L’investigation de terrain en zone d’épidémie sur des échantillons biologiques nécessite des précautions comparables à celles d’un laboratoire de haute sécurité.

© IRD - Jean-Jacques Lemasson

Épidémie de Marburg : la recherche-intervention en première ligne

Mis à jour le 15.11.2023

Face aux flambées épidémiques qui émergent à l’interface entre l’humanité et le monde sauvage, les scientifiques ont développé un savoir-faire spécifique pour lancer des recherches sur le terrain répondant à l’urgence de la situation. Les spécialistes de l’IRD et leurs partenaires camerounais viennent ainsi d’engager des travaux multidisciplinaires pour comprendre et contenir un épisode de maladie à virus de Marburg particulièrement létal parti de Guinée équatoriale. Explications avec Ahidjo Ayouba, virologue IRD, qui a coordonné le projet MARCAM, véritable défi scientifique et logistique.
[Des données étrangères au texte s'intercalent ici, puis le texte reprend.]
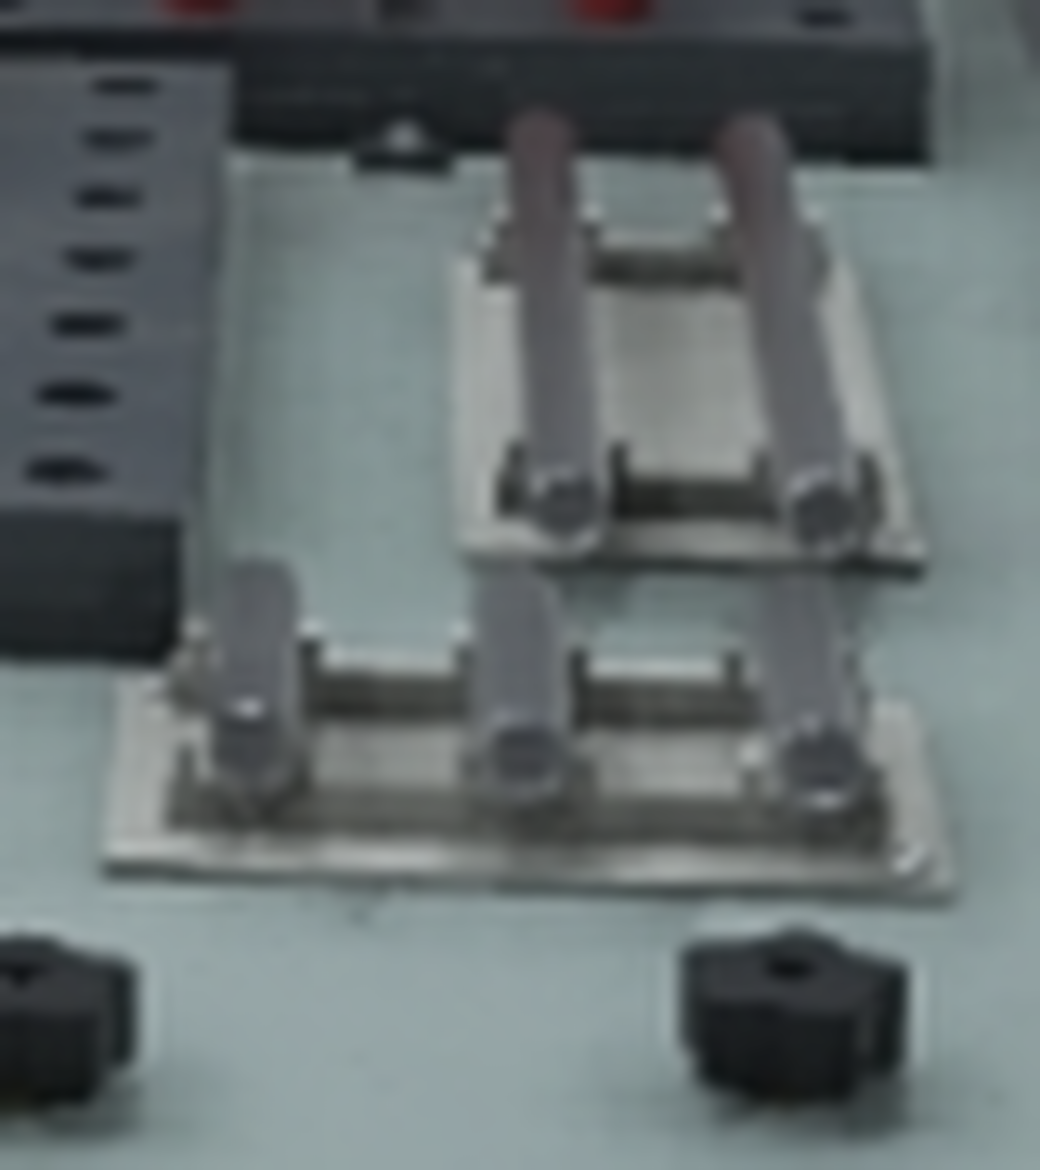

Alors que les spectres du Covid et d’Ébola s’éloignent enfin, une nouvelle alerte épidémiologique lancée par le ministère équatoguinéen de la Santé le 8 février dernier a de quoi effrayer : une fièvre hémorragique inconnue sévit dans le nord du pays, où elle a déjà fait plusieurs victimes. « Le 23 février, la première flambée de la maladie à virus Marburg dans le pays est confirmée », raconte Ahidjo Ayouba, virologue dans l’unité de recherche TRANSVHIMI. Le foyer épidémique touche une région proche du Cameroun et la plupart des victimes et des cas contacts identifiés proviennent d’un district situé à la frontière des deux pays.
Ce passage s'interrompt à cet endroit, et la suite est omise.